Well, false is also a result and means that there are no such states. In the above example, you get empty sets of states for the predecessors, however, instead of the successors as you said. When I am using the teaching tool, I can quickly calculate all successor and predecessor states as follows:
EXISTENTIAL PREDECESSORS (PRE∃)
∃next(p).∃next(q).!(((a->o)->p|q)<->next(q))&next(p)&!next(p)
= ∃next(q).false
= false
Note that false is equivalent to false (hence no states).

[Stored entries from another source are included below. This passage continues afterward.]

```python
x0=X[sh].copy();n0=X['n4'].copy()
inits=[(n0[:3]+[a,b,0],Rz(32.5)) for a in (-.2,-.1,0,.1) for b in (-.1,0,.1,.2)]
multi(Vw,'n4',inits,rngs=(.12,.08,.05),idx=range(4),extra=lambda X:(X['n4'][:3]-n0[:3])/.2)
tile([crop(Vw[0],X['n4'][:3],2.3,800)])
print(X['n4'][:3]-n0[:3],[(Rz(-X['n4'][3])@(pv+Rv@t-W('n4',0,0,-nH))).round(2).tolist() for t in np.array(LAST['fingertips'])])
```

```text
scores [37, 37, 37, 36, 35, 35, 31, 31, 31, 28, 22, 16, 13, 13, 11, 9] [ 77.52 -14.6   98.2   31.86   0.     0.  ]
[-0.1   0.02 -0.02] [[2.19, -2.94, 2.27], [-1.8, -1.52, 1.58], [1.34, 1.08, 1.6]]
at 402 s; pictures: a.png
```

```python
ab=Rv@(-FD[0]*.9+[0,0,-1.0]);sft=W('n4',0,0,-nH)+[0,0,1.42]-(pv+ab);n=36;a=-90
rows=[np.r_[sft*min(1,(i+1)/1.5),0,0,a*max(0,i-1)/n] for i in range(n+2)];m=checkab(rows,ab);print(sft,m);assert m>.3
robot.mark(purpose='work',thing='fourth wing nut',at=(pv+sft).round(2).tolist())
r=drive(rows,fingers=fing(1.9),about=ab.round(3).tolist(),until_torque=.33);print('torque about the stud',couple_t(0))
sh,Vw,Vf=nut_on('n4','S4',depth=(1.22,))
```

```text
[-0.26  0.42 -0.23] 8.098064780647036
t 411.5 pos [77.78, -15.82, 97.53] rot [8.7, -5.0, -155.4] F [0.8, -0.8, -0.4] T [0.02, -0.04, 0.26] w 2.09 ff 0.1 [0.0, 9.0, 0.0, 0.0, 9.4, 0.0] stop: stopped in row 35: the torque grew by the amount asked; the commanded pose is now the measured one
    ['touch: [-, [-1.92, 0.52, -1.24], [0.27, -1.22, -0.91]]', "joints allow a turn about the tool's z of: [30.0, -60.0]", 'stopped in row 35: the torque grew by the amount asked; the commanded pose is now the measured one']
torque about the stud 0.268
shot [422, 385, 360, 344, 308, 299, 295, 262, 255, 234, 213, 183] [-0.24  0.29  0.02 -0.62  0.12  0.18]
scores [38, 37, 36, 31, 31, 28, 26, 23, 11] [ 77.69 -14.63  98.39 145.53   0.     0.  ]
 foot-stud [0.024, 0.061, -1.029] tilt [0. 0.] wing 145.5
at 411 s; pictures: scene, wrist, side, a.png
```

UNIVERSAL PREDECESSORS (PRE∀)
∀next(p).∀next(q).(!(((a->o)->p|q)<->next(q))&next(p)->!next(p))
= ∀next(q).((a->o)->p|q)<->next(q)
= false
Note that false is equivalent to false (hence no states).
EXISTENTIAL SUCCESSORS (SUC∃)
new2old(∃p.∃q.!(((a->o)->p|q)<->next(q))&next(p)&!p)
= new2old(∃q.!(((a->o)->q)<->next(q))&next(p))
= new2old(!(!(a->o)<->next(q))&next(p)|!next(q)&next(p))
= !(!(a->o)<->q)&p|!q&p
Note that !(!(a->o)<->q)&p|!q&p is equivalent to p&!q&!o&!a | p&!q&o&!a | p&!q&!o&a | p&q&o&a | p&q&o&!a | p&q&!o&!a | p&!q&o&a (seven states).
UNIVERSAL SUCCESSORS (SUC∀)
new2old(∀p.∀q.(!(((a->o)->p|q)<->next(q))&next(p)->!p))
= new2old(∀q.!(!next(q)&next(p)))
= new2old(!(!next(q)&next(p)))
= !(!q&p)
Note that !(!q&p) is equivalent to !p&!q&o&a | !p&!q&o&!a | !p&!q&!o&a | !p&!q&!o&!a | p&q&o&a | p&q&o&!a | p&q&!o&a | p&q&!o&!a | !p&q&o&a | !p&q&o&!a | !p&q&!o&a | !p&q&!o&!a (12 states).